As a follow-on to the question How can one capture gun bore shots? I'm wondering how we can get a wide perspective inside a very small space. For example, I like this shot of a .45" barrel with a true macro lens. But if you lengthen the subject barrel or shrink its diameter you'll end up with something more like this shot of a .38" barrel taken with a 300mm.

I'd like to be able to capture a shot of the inside of a longer and narrower tubes from a very close distance: something like a pinhole camera placed 1 inch from the tube end.
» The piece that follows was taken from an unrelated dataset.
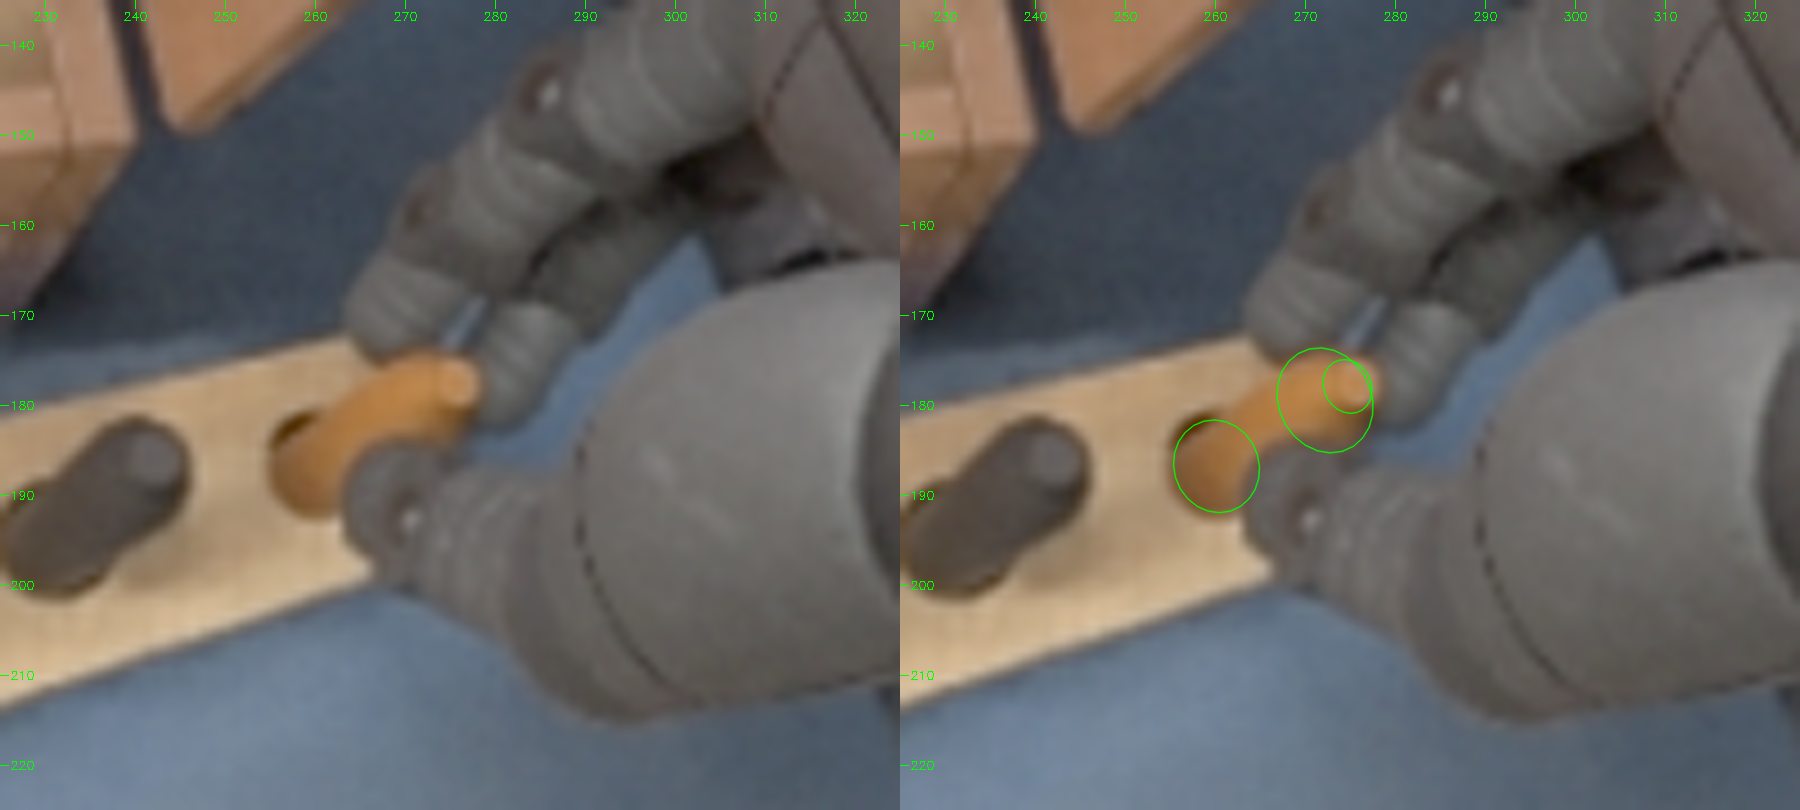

That would give a striking tunnel perspective from even a very tight tube, and in the limit the full length of the tube would be in focus.

But I don't shoot with pinholes, I shoot with DSLRs. (I did consider a DIY/true pinhole but evidently those don't produce sharp images.)

So what are real-world options for approaching that "pinhole" extreme? And what are the physical tradeoffs and limits I have to consider?

Clarification: I don't mean I want to literally get a lens inside the hole. Rather, I want to capture a perspective that looks like it's just outside the hole and magnified enough that even if it's just a quarter-inch diameter tube that quarter inch can almost fill the frame.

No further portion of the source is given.